Caroline konnte sich nicht rühren. Der Schreck hatte sie gelähmt. Nur ihre Lippen hatten noch die Kraft zu flüstern: »Schieb den Riegel vor. Er ist in den Schuppen und holt 'n Gewehr. Er kommt zurück und – er bringt uns um – er bringt uns beide um!«

Tante Abbey war nur ein Weib, aber sie war auch eine Crosden. Sie war nicht riesenhaft an Wuchs, aber sie war ein Riese an persönlichem Mut und so sagte sie jetzt: »Da könntest du ein Dutzend prima Schlösser brauchen. Der legt mit einem Tritt die Wand in Trümmer, als wär's nur eine Streichholzschachtel. Wir müssen's anders anfangen. Feuer kann man nur mit Feuer bekämpfen.«

Sie rannte ans Telephon und drehte wie wahnsinnig an der Kurbel.
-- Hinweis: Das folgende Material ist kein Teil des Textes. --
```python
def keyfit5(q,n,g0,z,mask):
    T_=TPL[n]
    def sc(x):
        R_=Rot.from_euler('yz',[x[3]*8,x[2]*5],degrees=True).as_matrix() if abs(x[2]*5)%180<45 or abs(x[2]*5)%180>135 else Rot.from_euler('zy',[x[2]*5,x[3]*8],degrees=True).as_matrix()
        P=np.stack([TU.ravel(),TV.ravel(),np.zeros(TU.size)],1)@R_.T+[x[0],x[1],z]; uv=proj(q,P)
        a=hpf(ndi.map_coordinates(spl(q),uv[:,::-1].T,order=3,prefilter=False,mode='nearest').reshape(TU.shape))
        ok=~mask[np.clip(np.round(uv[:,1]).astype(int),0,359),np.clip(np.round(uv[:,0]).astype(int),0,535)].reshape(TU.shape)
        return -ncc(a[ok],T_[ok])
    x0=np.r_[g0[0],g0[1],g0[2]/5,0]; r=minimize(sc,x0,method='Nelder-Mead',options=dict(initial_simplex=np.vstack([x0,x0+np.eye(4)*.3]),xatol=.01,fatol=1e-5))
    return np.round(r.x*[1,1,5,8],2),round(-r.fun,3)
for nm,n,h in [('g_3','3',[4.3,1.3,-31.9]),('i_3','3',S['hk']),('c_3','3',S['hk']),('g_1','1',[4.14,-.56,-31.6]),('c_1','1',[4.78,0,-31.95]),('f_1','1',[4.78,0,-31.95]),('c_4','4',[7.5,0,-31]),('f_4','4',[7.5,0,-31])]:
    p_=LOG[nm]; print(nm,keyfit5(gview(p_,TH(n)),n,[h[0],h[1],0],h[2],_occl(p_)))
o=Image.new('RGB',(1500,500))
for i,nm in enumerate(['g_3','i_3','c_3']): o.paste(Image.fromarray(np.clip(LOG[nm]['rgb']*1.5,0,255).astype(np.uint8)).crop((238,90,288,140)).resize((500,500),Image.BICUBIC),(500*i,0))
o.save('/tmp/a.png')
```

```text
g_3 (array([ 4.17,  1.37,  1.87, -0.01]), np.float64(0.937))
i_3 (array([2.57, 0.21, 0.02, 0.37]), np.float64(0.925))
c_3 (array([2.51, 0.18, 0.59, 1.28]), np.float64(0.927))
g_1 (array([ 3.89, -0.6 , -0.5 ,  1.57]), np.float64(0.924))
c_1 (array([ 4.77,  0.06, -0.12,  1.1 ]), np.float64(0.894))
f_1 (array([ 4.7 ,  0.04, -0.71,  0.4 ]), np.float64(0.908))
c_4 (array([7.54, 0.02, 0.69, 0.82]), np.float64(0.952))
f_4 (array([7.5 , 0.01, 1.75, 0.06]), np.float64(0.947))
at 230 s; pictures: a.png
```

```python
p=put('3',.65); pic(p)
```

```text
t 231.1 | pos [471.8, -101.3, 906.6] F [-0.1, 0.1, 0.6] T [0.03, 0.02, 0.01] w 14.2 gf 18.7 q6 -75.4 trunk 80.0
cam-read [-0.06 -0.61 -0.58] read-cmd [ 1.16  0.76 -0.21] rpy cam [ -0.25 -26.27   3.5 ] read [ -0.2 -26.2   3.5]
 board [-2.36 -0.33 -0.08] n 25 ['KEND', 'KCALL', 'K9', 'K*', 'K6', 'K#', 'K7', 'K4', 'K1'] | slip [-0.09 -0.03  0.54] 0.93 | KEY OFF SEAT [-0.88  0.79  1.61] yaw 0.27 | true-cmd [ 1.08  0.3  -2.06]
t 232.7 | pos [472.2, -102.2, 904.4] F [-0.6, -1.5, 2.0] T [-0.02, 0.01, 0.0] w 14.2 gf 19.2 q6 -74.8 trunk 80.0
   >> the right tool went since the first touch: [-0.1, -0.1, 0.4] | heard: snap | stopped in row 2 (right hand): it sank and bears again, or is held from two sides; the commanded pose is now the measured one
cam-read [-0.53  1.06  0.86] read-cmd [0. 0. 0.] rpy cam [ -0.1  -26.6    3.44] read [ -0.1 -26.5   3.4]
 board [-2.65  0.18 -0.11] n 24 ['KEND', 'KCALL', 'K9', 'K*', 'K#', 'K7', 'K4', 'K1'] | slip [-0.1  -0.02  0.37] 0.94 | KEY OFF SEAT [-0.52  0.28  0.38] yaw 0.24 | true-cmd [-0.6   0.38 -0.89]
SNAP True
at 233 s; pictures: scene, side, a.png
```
Dann wartete sie, bis das Amt sich meldete – drei Sekunden, von denen jede ein Jahrhundert zu dauern schien. Endlich meldete sich die Zentrale. Abbeys Stimme blieb ruhig. Sie sagte:

»Hallo, ist da das Amt? Hier ist Miß Abbey Crosden am Apparat. Ich spreche von der Farm meines Neffen, Tucker Crosden. Tucker ist wahnsinnig geworden. Ich war eben Zeuge, wie er seine Frau mißhandelt hat. Er ist hinaus, um sich eine Flinte zu holen und hat die Absicht uns zu ermorden, wenn er zurückkommt.«

Der Schreckensschrei, mit dem das Fräulein vom Amt diese Mitteilung quittierte, schien für Tante Abbey nur eine lästige Unterbrechung zu sein.

Hinter sich hörte sie Caroline halberstickt schnattern: »Sag ihnen doch, daß sie gleich kommen müssen, so schnell als möglich! Ich bin nah am Sterben. Mein Herz hält's nicht mehr aus – ich ersticke!«

»Fräulein, Fräulein! Jetzt hören Sie doch mal! Alles hängt von Ihnen ab! Klingeln Sie so rasch als möglich bei den Morelands, bei Burtons und bei Charlie Heeney an. Ihre Häuser sind uns am nächsten. Klingeln Sie gleich an. Sie sollen um Gottes willen so rasch als möglich alle Leute hierher jagen, die sie auf die Beine bringen können. Nicht erst satteln! Sie müssen sich auf die Gäule schmeißen, wie sie sind. In fünf Minuten können sie hier sein, das ist Ihre Sache, Fräulein! Niemand kann uns helfen als Sie – gute Nacht!«

»Es ist ja alles nicht wahr!« schrillte ein dünnes Stimmchen hinter ihrem Rücken. Sie fuhr herum. Molly stand in der Tür. »Kein Wort ist wahr. Daddy, mein Daddy, der tut keinem Floh etwas zuleide. Ich – ich kann dich nicht ausstehn, Tante Abbey – ich – ich geh Daddy suchen ...«

»Halt das Kind fest, Abbey!«

»Molly, Kind, sei vernünftig. Lauf nicht hinaus. Wenn du ihm in die Hände läufst – ich weiß nicht, was er ...«

»Was! Ihr?! Ihr wollt mir vor Daddy Bange machen? Ich geh' hinaus und hol' ihn zurück. Bei der Hand bring' ich ihn zurück!«

Und damit schoß Molly in die Nacht hinaus.